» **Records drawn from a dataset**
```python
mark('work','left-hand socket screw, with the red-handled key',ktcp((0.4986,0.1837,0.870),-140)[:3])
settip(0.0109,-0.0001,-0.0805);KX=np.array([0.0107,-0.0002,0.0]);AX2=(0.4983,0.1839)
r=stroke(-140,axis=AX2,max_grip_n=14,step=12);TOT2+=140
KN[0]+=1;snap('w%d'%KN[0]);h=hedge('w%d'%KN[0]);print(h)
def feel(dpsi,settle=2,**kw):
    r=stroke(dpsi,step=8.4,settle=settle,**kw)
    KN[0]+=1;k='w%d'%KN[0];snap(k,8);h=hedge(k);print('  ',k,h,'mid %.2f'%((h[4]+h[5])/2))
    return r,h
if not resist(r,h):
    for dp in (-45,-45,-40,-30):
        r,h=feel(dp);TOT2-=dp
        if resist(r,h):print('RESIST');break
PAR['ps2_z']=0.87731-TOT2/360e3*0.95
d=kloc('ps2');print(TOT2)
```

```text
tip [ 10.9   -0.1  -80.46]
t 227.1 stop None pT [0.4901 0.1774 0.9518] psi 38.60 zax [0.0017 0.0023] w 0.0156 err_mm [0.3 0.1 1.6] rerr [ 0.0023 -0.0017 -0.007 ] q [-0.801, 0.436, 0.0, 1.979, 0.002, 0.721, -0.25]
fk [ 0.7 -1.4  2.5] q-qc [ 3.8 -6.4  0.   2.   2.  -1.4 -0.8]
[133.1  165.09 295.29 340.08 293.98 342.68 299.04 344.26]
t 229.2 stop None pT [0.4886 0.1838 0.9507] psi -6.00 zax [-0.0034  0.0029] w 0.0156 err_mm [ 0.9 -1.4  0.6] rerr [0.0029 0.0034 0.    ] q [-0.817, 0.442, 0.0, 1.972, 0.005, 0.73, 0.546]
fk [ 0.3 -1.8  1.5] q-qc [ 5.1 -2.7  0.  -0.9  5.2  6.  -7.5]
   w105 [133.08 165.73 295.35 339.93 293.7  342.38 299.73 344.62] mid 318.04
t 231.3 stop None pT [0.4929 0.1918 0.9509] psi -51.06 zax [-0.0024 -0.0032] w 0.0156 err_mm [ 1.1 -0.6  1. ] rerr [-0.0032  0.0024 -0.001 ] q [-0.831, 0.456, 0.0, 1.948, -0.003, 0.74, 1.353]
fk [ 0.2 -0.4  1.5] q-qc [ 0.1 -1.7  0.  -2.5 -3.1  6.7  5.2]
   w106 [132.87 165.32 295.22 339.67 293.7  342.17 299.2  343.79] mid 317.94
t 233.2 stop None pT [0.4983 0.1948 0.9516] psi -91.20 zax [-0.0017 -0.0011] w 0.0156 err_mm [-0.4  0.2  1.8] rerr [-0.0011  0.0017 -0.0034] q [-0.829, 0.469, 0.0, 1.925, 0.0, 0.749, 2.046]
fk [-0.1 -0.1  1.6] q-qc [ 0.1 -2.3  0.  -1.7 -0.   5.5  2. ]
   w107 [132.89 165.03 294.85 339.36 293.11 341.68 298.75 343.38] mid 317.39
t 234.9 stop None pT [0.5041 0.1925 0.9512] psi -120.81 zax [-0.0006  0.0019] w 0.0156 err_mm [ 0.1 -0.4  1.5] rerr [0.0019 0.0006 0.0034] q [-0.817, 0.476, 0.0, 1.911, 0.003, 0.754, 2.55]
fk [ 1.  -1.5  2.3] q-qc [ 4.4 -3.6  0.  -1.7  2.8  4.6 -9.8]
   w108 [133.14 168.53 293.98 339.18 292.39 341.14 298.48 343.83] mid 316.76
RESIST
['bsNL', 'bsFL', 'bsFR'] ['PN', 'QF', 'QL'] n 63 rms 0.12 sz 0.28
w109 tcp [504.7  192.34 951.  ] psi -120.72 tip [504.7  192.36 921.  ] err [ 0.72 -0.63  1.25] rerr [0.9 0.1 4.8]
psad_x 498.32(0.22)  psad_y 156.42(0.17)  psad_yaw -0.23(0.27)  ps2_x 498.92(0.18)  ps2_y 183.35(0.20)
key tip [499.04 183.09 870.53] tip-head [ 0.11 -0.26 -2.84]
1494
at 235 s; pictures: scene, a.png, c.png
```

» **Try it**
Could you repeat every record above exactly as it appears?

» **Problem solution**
```python
mark('work','left-hand socket screw, with the red-handled key',ktcp((0.4986,0.1837,0.870),-140)[:3])
settip(0.0109,-0.0001,-0.0805);KX=np.array([0.0107,-0.0002,0.0]);AX2=(0.4983,0.1839)
r=stroke(-140,axis=AX2,max_grip_n=14,step=12);TOT2+=140
KN[0]+=1;snap('w%d'%KN[0]);h=hedge('w%d'%KN[0]);print(h)
def feel(dpsi,settle=2,**kw):
    r=stroke(dpsi,step=8.4,settle=settle,**kw)
    KN[0]+=1;k='w%d'%KN[0];snap(k,8);h=hedge(k);print('  ',k,h,'mid %.2f'%((h[4]+h[5])/2))
    return r,h
if not resist(r,h):
    for dp in (-45,-45,-40,-30):
        r,h=feel(dp);TOT2-=dp
        if resist(r,h):print('RESIST');break
PAR['ps2_z']=0.87731-TOT2/360e3*0.95
d=kloc('ps2');print(TOT2)
```

```text
tip [ 10.9   -0.1  -80.46]
t 227.1 stop None pT [0.4901 0.1774 0.9518] psi 38.60 zax [0.0017 0.0023] w 0.0156 err_mm [0.3 0.1 1.6] rerr [ 0.0023 -0.0017 -0.007 ] q [-0.801, 0.436, 0.0, 1.979, 0.002, 0.721, -0.25]
fk [ 0.7 -1.4  2.5] q-qc [ 3.8 -6.4  0.   2.   2.  -1.4 -0.8]
[133.1  165.09 295.29 340.08 293.98 342.68 299.04 344.26]
t 229.2 stop None pT [0.4886 0.1838 0.9507] psi -6.00 zax [-0.0034  0.0029] w 0.0156 err_mm [ 0.9 -1.4  0.6] rerr [0.0029 0.0034 0.    ] q [-0.817, 0.442, 0.0, 1.972, 0.005, 0.73, 0.546]
fk [ 0.3 -1.8  1.5] q-qc [ 5.1 -2.7  0.  -0.9  5.2  6.  -7.5]
   w105 [133.08 165.73 295.35 339.93 293.7  342.38 299.73 344.62] mid 318.04
t 231.3 stop None pT [0.4929 0.1918 0.9509] psi -51.06 zax [-0.0024 -0.0032] w 0.0156 err_mm [ 1.1 -0.6  1. ] rerr [-0.0032  0.0024 -0.001 ] q [-0.831, 0.456, 0.0, 1.948, -0.003, 0.74, 1.353]
fk [ 0.2 -0.4  1.5] q-qc [ 0.1 -1.7  0.  -2.5 -3.1  6.7  5.2]
   w106 [132.87 165.32 295.22 339.67 293.7  342.17 299.2  343.79] mid 317.94
t 233.2 stop None pT [0.4983 0.1948 0.9516] psi -91.20 zax [-0.0017 -0.0011] w 0.0156 err_mm [-0.4  0.2  1.8] rerr [-0.0011  0.0017 -0.0034] q [-0.829, 0.469, 0.0, 1.925, 0.0, 0.749, 2.046]
fk [-0.1 -0.1  1.6] q-qc [ 0.1 -2.3  0.  -1.7 -0.   5.5  2. ]
   w107 [132.89 165.03 294.85 339.36 293.11 341.68 298.75 343.38] mid 317.39
t 234.9 stop None pT [0.5041 0.1925 0.9512] psi -120.81 zax [-0.0006  0.0019] w 0.0156 err_mm [ 0.1 -0.4  1.5] rerr [0.0019 0.0006 0.0034] q [-0.817, 0.476, 0.0, 1.911, 0.003, 0.754, 2.55]
fk [ 1.  -1.5  2.3] q-qc [ 4.4 -3.6  0.  -1.7  2.8  4.6 -9.8]
   w108 [133.14 168.53 293.98 339.18 292.39 341.14 298.48 343.83] mid 316.76
RESIST
['bsNL', 'bsFL', 'bsFR'] ['PN', 'QF', 'QL'] n 63 rms 0.12 sz 0.28
w109 tcp [504.7  192.34 951.  ] psi -120.72 tip [504.7  192.36 921.  ] err [ 0.72 -0.63  1.25] rerr [0.9 0.1 4.8]
psad_x 498.32(0.22)  psad_y 156.42(0.17)  psad_yaw -0.23(0.27)  ps2_x 498.92(0.18)  ps2_y 183.35(0.20)
key tip [499.04 183.09 870.53] tip-head [ 0.11 -0.26 -2.84]
1494
at 235 s; pictures: scene, a.png, c.png
```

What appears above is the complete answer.